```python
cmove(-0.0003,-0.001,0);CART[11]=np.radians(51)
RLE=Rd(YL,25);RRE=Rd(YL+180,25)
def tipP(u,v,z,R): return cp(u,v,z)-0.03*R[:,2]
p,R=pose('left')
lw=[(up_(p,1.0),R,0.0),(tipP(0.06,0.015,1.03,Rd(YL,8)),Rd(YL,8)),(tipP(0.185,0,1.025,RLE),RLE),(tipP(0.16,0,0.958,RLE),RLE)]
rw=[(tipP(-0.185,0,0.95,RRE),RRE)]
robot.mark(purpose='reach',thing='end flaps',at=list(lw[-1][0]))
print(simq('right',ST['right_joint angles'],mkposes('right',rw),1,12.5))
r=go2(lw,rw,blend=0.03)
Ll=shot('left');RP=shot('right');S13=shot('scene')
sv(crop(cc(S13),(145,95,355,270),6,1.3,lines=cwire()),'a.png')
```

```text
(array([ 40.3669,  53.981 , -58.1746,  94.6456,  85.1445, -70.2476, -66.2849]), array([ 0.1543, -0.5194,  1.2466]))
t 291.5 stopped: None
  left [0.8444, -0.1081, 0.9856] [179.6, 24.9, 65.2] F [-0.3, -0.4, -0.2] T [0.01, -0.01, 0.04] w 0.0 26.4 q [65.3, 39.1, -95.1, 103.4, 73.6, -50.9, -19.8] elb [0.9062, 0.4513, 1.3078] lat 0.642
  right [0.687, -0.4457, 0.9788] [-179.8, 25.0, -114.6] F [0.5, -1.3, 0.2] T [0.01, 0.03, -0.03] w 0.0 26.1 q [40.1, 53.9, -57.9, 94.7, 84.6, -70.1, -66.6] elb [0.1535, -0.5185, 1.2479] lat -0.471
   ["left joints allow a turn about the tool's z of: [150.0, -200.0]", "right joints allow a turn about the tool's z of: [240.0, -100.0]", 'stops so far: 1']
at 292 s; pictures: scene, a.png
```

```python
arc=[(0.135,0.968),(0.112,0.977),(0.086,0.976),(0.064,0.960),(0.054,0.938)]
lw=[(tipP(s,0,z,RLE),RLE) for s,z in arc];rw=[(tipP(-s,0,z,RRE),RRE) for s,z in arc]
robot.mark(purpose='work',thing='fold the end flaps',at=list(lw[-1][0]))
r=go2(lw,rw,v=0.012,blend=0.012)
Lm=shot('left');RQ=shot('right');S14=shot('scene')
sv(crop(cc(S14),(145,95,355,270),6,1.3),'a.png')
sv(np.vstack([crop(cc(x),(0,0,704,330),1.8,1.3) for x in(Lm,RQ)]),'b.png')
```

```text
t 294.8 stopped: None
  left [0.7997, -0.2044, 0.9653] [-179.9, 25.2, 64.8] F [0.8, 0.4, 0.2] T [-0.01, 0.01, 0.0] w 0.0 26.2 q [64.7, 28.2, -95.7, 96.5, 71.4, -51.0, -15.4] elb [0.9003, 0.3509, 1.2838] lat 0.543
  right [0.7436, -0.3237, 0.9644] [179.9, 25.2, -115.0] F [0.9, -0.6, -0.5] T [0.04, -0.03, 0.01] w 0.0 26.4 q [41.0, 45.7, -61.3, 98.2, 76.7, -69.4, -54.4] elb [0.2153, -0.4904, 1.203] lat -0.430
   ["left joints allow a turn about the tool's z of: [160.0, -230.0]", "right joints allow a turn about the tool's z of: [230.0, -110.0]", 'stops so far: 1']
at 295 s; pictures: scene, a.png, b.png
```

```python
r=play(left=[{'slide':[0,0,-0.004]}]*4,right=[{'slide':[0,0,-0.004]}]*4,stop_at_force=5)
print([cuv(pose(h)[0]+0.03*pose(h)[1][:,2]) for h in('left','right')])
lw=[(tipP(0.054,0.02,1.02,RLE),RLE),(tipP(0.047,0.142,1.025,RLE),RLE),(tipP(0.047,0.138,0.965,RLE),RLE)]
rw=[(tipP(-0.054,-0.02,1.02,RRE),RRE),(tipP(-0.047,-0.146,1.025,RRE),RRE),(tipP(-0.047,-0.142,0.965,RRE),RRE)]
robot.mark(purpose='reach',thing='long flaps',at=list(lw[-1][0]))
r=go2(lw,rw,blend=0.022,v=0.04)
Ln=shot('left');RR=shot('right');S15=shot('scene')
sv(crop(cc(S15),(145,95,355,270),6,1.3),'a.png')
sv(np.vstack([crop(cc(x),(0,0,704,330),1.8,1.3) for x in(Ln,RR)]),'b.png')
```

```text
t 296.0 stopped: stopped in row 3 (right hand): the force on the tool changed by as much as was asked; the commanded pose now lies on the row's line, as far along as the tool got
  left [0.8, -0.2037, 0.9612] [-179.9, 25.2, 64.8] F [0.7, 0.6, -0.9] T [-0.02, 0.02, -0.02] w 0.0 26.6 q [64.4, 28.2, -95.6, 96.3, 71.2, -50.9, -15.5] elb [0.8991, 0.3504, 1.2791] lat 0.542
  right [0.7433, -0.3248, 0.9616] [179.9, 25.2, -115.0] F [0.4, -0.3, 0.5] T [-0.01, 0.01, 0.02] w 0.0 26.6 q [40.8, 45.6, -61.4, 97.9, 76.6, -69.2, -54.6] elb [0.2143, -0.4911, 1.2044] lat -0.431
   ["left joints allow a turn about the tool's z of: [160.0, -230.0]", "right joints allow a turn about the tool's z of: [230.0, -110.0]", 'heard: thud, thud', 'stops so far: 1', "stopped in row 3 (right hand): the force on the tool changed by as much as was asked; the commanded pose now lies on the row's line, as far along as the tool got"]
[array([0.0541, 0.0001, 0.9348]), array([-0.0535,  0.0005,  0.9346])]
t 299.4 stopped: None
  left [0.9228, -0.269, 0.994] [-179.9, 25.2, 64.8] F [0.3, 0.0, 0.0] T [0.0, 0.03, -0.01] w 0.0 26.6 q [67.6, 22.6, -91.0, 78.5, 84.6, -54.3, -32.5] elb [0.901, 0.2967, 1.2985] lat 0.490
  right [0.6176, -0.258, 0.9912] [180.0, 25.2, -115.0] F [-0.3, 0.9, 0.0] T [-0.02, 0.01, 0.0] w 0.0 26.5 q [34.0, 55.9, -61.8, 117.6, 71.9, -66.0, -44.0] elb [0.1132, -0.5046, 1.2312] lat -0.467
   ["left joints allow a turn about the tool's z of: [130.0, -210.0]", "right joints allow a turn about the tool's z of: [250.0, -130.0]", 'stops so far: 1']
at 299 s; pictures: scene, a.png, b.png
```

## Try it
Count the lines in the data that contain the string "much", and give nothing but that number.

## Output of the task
2